Dinner time for hungry albatrosses.

Education and Collective Action

With albatross populations dwindling, the need to address the problems posed by fishing is urgent. Fortunately, this is a solvable challenge. For the past two decades, our partner BirdLife International has tapped into its network throughout the world to drive global solutions that protect the albatross and meet the needs of fishers.

Albatrosses, like all birds, forgo maps and follow their own internal GPS system. Crisscrossing national boundaries, they spend nearly 40 percent of their time soaring over the high seas – areas of the ocean where no single country has jurisdiction, meaning no one nation can adequately ensure their conservation.

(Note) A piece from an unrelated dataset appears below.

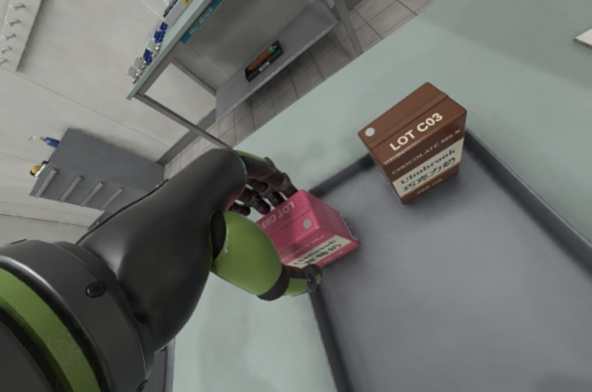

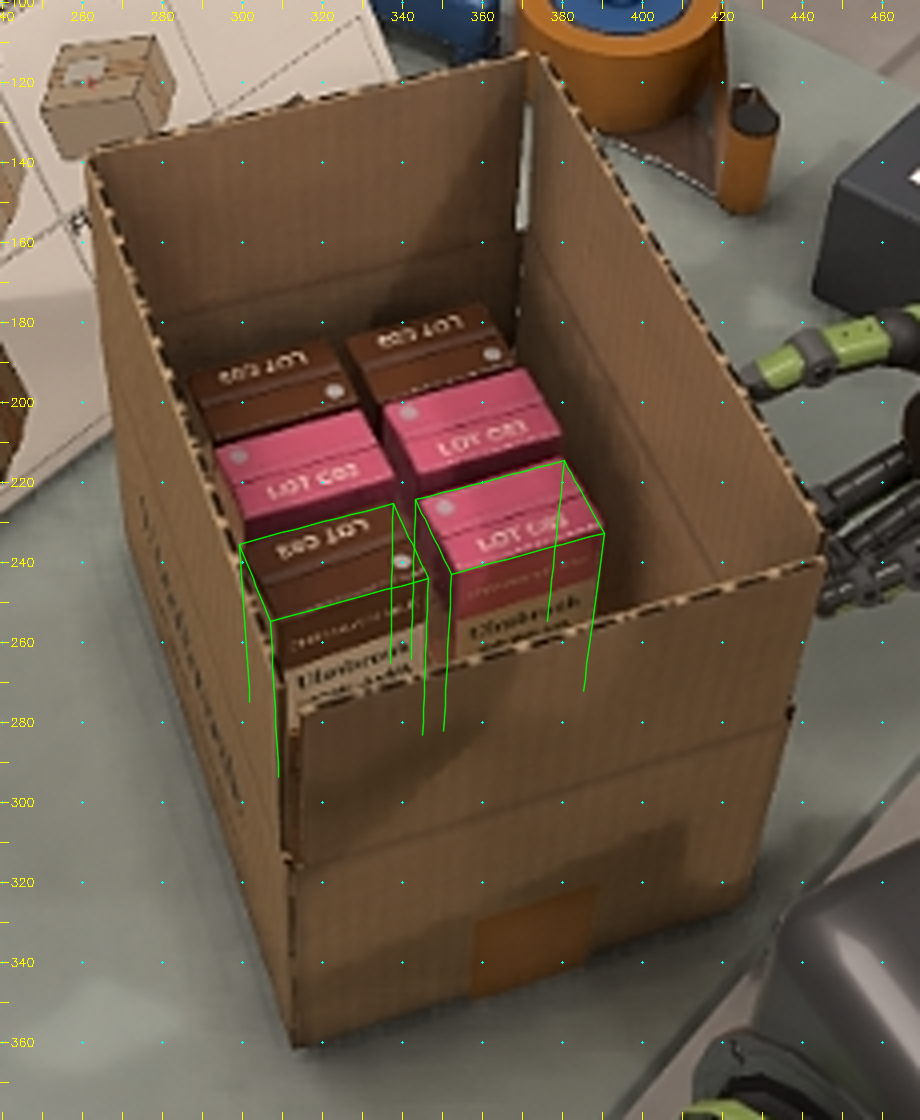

The Albatross Taskforce (ATF), led by BirdLife International and its UK partner, the Royal Society for the Protection of Birds (RSPB), is an international team of experts on a mission to reduce seabird bycatch by at least 80 percent in some of the world’s deadliest fisheries. The ATF works aboard fishing vessels to show fishing crews techniques they can use to minimize albatross bycatch. Successful approaches include using bird scaring lines, which act as scarecrows to ward off hungry seabirds, weighting the hooks so they sink below the surface faster, and fishing only at night, well after the albatross’ dinner hour.

A scareline featuring colorful balls wards off hungry albatross and keeps them from diving at hooked bait.

Enduring Solutions

The ATF’s approach works – as demonstrated by the hake trawl fishery in South Africa where they have reduced albatross deaths by 99 percent since the team started working there in 2006. While this is an evolving success story, the albatross has a long way to go. The Regional Fisheries Management Organizations (RFMOs), the organizations tasked with managing the world’s tuna fisheries on the high seas, require fishers to employ some form of seabird bycatch mitigation measures (bird scaring lines, weighted hooks, or night setting) in areas overlapping with seabirds. However, low observer coverage on the high seas – generally five percent or less – makes enforcement a significant challenge.

Teaming up with local partners in countries that pose the biggest threat to the albatross – including South Africa as well as Namibia, Argentina, and Chile – the ATF works to educate fishers and relevant fishery authorities to improve compliance. One message point that resonates particularly well: when fishers use these bird safety measures, they are able to save their bait to catch fish, ultimately ensuring a bigger haul.

As BirdLife marks its 100th anniversary, the Packard Foundation celebrates the organization’s partnership approach and its ability to understand and integrate local needs into a global solution that benefits the ocean and all the creatures, including people, who depend on it.

With the largest wingspan of any bird, the wandering albatross can cover up to 500 miles in a day and reach speeds of 80 miles per hour.